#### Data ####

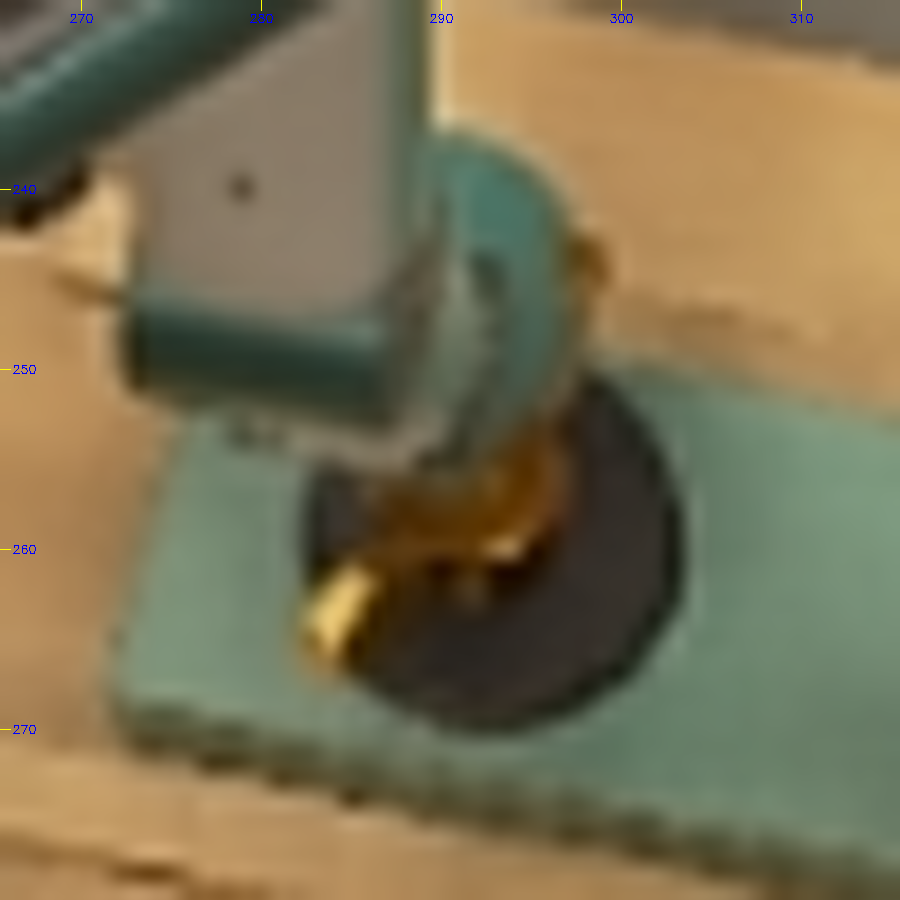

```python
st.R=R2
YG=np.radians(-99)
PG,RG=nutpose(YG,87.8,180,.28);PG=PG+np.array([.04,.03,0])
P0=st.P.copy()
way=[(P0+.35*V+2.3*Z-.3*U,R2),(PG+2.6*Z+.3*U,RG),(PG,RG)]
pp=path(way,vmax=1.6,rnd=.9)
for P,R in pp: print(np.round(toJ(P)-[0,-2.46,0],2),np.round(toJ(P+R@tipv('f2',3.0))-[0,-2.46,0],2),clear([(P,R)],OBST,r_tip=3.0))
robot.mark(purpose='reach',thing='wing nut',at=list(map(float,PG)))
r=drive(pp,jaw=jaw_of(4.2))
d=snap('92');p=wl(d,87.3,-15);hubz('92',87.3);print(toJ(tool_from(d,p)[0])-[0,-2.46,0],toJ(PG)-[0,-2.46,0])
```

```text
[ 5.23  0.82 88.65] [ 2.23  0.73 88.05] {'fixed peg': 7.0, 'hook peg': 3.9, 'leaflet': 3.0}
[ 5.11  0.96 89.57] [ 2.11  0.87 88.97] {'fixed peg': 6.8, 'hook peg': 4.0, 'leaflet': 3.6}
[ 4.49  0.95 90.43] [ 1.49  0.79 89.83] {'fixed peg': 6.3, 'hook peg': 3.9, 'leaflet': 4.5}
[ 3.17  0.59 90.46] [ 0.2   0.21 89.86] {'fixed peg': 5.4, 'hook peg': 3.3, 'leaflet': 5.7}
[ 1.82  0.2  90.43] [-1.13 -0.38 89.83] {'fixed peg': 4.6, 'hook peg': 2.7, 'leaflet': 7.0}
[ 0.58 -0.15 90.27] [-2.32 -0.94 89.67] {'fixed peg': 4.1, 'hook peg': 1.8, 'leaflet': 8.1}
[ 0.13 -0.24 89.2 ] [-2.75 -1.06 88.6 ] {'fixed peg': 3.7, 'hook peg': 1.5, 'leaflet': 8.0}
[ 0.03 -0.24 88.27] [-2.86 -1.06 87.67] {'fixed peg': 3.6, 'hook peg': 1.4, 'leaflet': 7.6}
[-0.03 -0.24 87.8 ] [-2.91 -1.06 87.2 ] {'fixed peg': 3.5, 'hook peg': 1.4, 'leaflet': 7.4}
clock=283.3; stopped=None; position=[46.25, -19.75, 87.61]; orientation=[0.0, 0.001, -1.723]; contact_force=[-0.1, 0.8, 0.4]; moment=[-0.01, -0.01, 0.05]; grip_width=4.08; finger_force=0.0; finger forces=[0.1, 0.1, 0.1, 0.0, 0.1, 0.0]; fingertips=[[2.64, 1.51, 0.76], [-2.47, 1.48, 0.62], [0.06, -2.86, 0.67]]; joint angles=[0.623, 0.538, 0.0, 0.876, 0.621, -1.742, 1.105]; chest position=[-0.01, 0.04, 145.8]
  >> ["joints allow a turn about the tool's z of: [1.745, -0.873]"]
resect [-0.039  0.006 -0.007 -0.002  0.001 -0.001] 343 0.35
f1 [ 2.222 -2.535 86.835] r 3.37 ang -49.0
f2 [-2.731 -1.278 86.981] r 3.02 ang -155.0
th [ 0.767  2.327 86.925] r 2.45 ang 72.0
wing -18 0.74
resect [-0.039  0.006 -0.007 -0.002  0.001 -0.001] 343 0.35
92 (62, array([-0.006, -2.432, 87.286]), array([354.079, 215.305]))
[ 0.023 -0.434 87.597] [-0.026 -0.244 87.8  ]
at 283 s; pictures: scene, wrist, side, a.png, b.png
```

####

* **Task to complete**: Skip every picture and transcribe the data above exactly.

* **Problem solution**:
```python
st.R=R2
YG=np.radians(-99)
PG,RG=nutpose(YG,87.8,180,.28);PG=PG+np.array([.04,.03,0])
P0=st.P.copy()
way=[(P0+.35*V+2.3*Z-.3*U,R2),(PG+2.6*Z+.3*U,RG),(PG,RG)]
pp=path(way,vmax=1.6,rnd=.9)
for P,R in pp: print(np.round(toJ(P)-[0,-2.46,0],2),np.round(toJ(P+R@tipv('f2',3.0))-[0,-2.46,0],2),clear([(P,R)],OBST,r_tip=3.0))
robot.mark(purpose='reach',thing='wing nut',at=list(map(float,PG)))
r=drive(pp,jaw=jaw_of(4.2))
d=snap('92');p=wl(d,87.3,-15);hubz('92',87.3);print(toJ(tool_from(d,p)[0])-[0,-2.46,0],toJ(PG)-[0,-2.46,0])
```

```text
[ 5.23  0.82 88.65] [ 2.23  0.73 88.05] {'fixed peg': 7.0, 'hook peg': 3.9, 'leaflet': 3.0}
[ 5.11  0.96 89.57] [ 2.11  0.87 88.97] {'fixed peg': 6.8, 'hook peg': 4.0, 'leaflet': 3.6}
[ 4.49  0.95 90.43] [ 1.49  0.79 89.83] {'fixed peg': 6.3, 'hook peg': 3.9, 'leaflet': 4.5}
[ 3.17  0.59 90.46] [ 0.2   0.21 89.86] {'fixed peg': 5.4, 'hook peg': 3.3, 'leaflet': 5.7}
[ 1.82  0.2  90.43] [-1.13 -0.38 89.83] {'fixed peg': 4.6, 'hook peg': 2.7, 'leaflet': 7.0}
[ 0.58 -0.15 90.27] [-2.32 -0.94 89.67] {'fixed peg': 4.1, 'hook peg': 1.8, 'leaflet': 8.1}
[ 0.13 -0.24 89.2 ] [-2.75 -1.06 88.6 ] {'fixed peg': 3.7, 'hook peg': 1.5, 'leaflet': 8.0}
[ 0.03 -0.24 88.27] [-2.86 -1.06 87.67] {'fixed peg': 3.6, 'hook peg': 1.4, 'leaflet': 7.6}
[-0.03 -0.24 87.8 ] [-2.91 -1.06 87.2 ] {'fixed peg': 3.5, 'hook peg': 1.4, 'leaflet': 7.4}
clock=283.3; stopped=None; position=[46.25, -19.75, 87.61]; orientation=[0.0, 0.001, -1.723]; contact_force=[-0.1, 0.8, 0.4]; moment=[-0.01, -0.01, 0.05]; grip_width=4.08; finger_force=0.0; finger forces=[0.1, 0.1, 0.1, 0.0, 0.1, 0.0]; fingertips=[[2.64, 1.51, 0.76], [-2.47, 1.48, 0.62], [0.06, -2.86, 0.67]]; joint angles=[0.623, 0.538, 0.0, 0.876, 0.621, -1.742, 1.105]; chest position=[-0.01, 0.04, 145.8]
  >> ["joints allow a turn about the tool's z of: [1.745, -0.873]"]
resect [-0.039  0.006 -0.007 -0.002  0.001 -0.001] 343 0.35
f1 [ 2.222 -2.535 86.835] r 3.37 ang -49.0
f2 [-2.731 -1.278 86.981] r 3.02 ang -155.0
th [ 0.767  2.327 86.925] r 2.45 ang 72.0
wing -18 0.74
resect [-0.039  0.006 -0.007 -0.002  0.001 -0.001] 343 0.35
92 (62, array([-0.006, -2.432, 87.286]), array([354.079, 215.305]))
[ 0.023 -0.434 87.597] [-0.026 -0.244 87.8  ]
at 283 s; pictures: scene, wrist, side, a.png, b.png
```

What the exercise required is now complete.